Sul luogo del misfatto sorse una chiesa ed un convento, oggi sede del rinomato seminario arcivescovile detto appunto di “Seveso[5] San Pietro”, a suo tempo anche il potente Bartolomeo Arese non lesinò denari al mantenimento di questa istituzione. In questo luogo di pace ha compiuti i primi studi anche il nostro attuale arcivescovo Dionigi Tettamanzi.
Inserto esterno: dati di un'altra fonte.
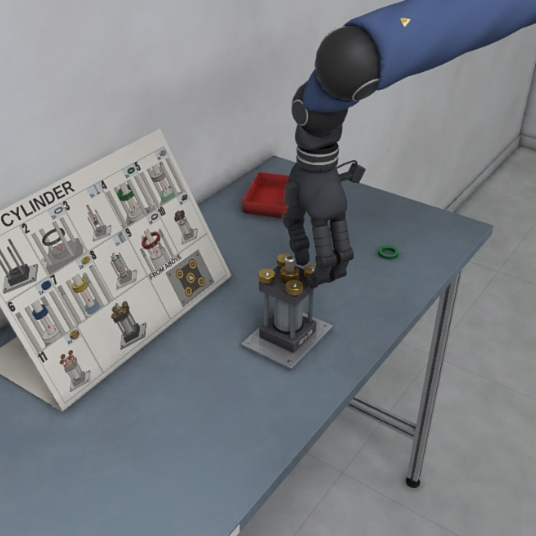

[1] “Castrum Faroa”, oggi conosciuta come Cascina Farga, fu un antico avamposto militare longobardo che appartenne prima ai benedettini di San Simpliciano di Milano e dal XII secolo alle monache di San Vittore di Meda.
[2] Il 1252 fu un anno intenso sul movimento dei diritti feudali della zona, si ricorda il privilegio concesso da Federico II ai monaci di San Simpliciano, e la sentenza arbitrale che sancisce la fine del dominatus loci esercitato dalle benedettine di Meda (per mille lire). L’arbitrato era stato autorizzato dall’arcivescovo Leone da Perego. Archivio Antona Traversi.
[3] Comasco, discendente dagli Avvocati di Lucino, altro ramo della famiglia Lucini. Da un fratello di Pietro discesero gli Avvocati di Meda e Copreno che s’imparentarono più volte con i discendenti degli assassini di Pietro da Verona.
[4] Cognasso, I Visconti, Dall’Oglio editore 1966.
[5] La chiesa fu costruita non lontano dalla tristemente famosa Icmesa, in altre parole quella fabbrica da cui si sprigionò la nube tossica di diossina.

 

Altre indicazioni bibliografiche:

Fumagalli Vito, In margine all'"alleluja" del 1233, in "Bullettino dell'Istituto Storico Italiano per il Medioevo e Archivio Muratoriano", 80 (1968), pp. 257-272

Merlo Giovanni Grado, Pietro da Verona - S. Pietro Martire. Difficoltà e proposte per lo studio di un inquisitore beatificato, in Culto dei santi, istituzioni e classi sociali in età preindustriale, a cura di S. Boesch Gajano e L. Sebastiani, L'Aquila-Roma 1984, pp. 471-488

Perelli Cippo Roberto, La diocesi alla metà del tredicesimo secolo, in Diocesi di Milano, pp. 259-284 (pp. 274-276 per Pietro da Verona)

Violante Cinzio, Eresie urbane ed eresie rurali in Italia dall'XI al XIII secolo, in Medioevo ereticale, a cura di Ovidio Capitani, Bologna 1977, pp. 185-212.